But I’ve noticed an important compensation for the brutal heat: Peak-season summer produce arrives early, too. In the high country of western North Carolina, where I’ve lived for years, we don’t start harvesting green beans, garlic, and squash until July, and tomatoes don’t come in until August. On a recent Saturday visit to Austin’s excellent inner-city Boggy Creek Farm, I was surprised to find all of that and more on display.

So I grabbed a bunch of it and did what I have done so often at Maverick Farms with similarly excellent produce: minimally cooked it and tossed it into a pasta, goosing it with chickpeas, walnuts, and Parmesan for a little extra flavor and protein.

Summer Veggie Pasta
2 handfuls slender green beans, such as haricot vert, stem end snapped off
Extra-virgin olive oil
Sea salt
3-4 small-to-medium summer squashes, trimmed at each end, quartered lengthwise and cut crosswise into quarter-inch wedges
3-4 cloves of garlic, minced fine
1-2 pinches red-hot chile flakes
3-4 ripe, plump tomatoes, coarsely chopped
1 good handful of basil leaves and and another of parsley leaves, chopped together
1 pound pasta (I used Bionaturae brand whole wheat spaghetti)
1/2 cup walnuts, lightly toasted and coarsely chopped
1 15 oz can chickpeas, drained (I’ve been using Eden Organic, which are BPA-free)
About a half cup freshly grated Parmigiano-Reggiano cheese, plus a block of same at table for grating
Coarsely ground black pepper

Steam the green beans until they’re barely tender but still have a good snap, using a steamer insert in a covered pan or whatever steaming method you have at hand. (Alternatively, you can drop them into boiling, salted water, taking great care not to let them overcook.) Remove the green beans into a colander and shock them with cold water to stop them from cooking. Set them aside on a cutting board, cut them into bite-sized pieces, and set aside.

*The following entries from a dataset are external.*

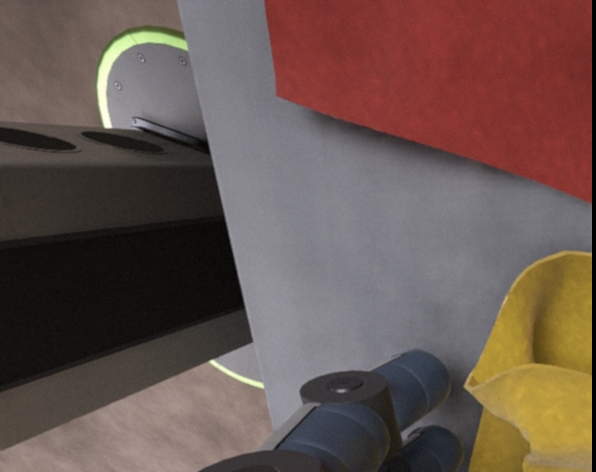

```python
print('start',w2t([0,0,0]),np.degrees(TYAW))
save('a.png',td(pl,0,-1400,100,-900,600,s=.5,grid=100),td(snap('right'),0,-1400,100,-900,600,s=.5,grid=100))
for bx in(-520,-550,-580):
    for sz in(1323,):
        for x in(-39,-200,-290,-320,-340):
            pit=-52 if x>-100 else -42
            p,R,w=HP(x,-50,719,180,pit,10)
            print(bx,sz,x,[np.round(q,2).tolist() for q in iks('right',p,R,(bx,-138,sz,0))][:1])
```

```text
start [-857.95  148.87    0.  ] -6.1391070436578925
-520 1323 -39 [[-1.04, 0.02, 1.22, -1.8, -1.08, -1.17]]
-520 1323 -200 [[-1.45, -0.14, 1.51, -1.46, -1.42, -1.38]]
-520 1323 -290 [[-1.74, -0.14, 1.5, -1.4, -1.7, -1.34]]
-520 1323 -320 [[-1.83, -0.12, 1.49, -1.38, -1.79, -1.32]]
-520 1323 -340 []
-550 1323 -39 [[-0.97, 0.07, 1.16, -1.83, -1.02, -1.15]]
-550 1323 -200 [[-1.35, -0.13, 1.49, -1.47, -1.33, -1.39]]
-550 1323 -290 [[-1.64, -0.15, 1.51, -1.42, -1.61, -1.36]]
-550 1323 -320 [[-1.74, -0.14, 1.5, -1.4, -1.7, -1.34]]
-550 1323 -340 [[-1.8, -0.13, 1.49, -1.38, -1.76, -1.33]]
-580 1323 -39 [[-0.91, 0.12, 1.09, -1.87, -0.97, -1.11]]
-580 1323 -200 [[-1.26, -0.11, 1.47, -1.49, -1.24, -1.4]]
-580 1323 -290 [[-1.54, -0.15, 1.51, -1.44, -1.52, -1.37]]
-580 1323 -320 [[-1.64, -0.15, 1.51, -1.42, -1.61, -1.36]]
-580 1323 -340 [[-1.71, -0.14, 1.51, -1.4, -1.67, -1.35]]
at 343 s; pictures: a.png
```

Place a large skillet on the stovetop and turn heat to medium. Cover the bottom with olive oil, and when it’s hot, add the sliced squash along with a pinch of salt. Saute the squash, stirring frequently, for a minute or two. Add the garlic and chile flakes, and let them cook a minute or two, stirring. Now add the chopped tomatoes and another pinch of salt. Cook until the squash is just tender and the tomatoes are warmed through. What you will have in the pan will be pretty juicy. Resist the temptation to reduce away the tomato juices. If you do so, the squash will become very mushy. This dish is designed to celebrate the season’s first tomatoes, so I barely cook them and retain their juices as part of the sauce. Add the chickpeas, and remove pan from heat.

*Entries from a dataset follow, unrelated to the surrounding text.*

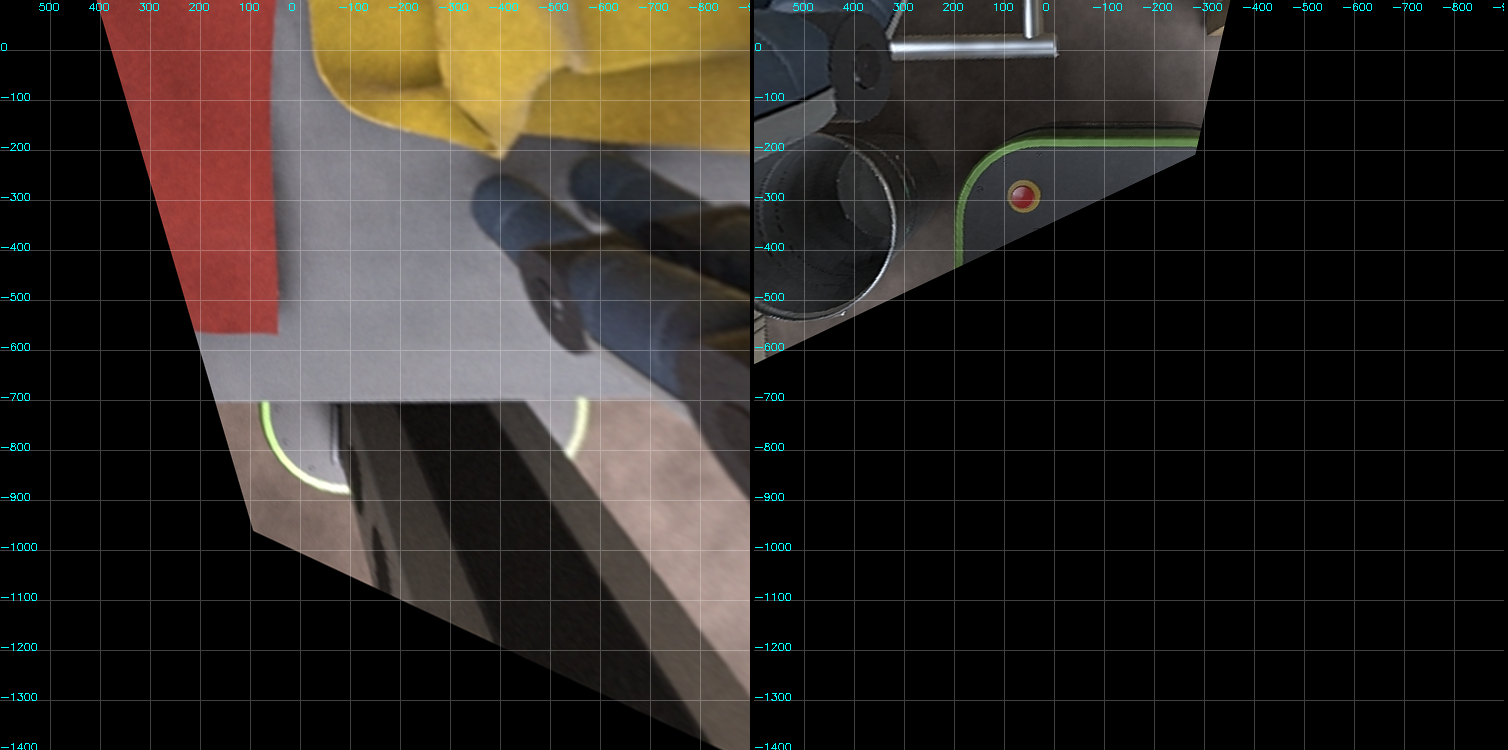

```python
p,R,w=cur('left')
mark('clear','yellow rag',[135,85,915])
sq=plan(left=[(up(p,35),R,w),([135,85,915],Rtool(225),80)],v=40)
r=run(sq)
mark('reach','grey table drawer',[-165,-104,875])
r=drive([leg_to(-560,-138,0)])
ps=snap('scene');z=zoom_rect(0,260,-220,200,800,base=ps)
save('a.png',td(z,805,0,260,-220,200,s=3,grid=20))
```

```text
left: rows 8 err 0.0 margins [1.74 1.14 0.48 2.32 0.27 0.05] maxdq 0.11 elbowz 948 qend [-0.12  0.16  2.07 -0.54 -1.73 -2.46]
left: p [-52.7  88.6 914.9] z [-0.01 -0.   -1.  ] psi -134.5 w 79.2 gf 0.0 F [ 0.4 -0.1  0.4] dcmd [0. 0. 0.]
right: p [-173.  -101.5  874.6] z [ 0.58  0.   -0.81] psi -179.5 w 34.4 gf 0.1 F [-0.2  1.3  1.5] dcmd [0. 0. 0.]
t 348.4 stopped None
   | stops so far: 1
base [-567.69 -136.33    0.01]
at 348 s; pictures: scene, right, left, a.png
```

While you’re fussing over the sauté, prepare pasta using the great food science writer Harold McGee’s simple, radical, low-water, fast method (which generates a valuable pasta pot liquor that you’ll be adding to the skillet later).

Just before the pasta is done, add a ladle-full of the pasta water to the sautéed vegetables. Drain the pasta and return it to the now-empty pot you cooked it in. Dumped the sautéed vegetables on top of it, along with the cooked green beans, the toasted walnuts, and the chopped basil/parsley, and the grated Parmigiano-Reggiano. Add a good lashing of your best olive oil, and gently toss it all together. Taste. This dish is an excellent illustration of the power of good salting. If it seems bland, add a bit of salt, toss, and taste again, repeating as necessary, but taking care not to over-salt. You’ll note that when the salt reaches its proper level, the vegetables and herbs in the dish will emerge in their rightful vibrancy.

Serve, inviting people to grate extra cheese on their plates at table.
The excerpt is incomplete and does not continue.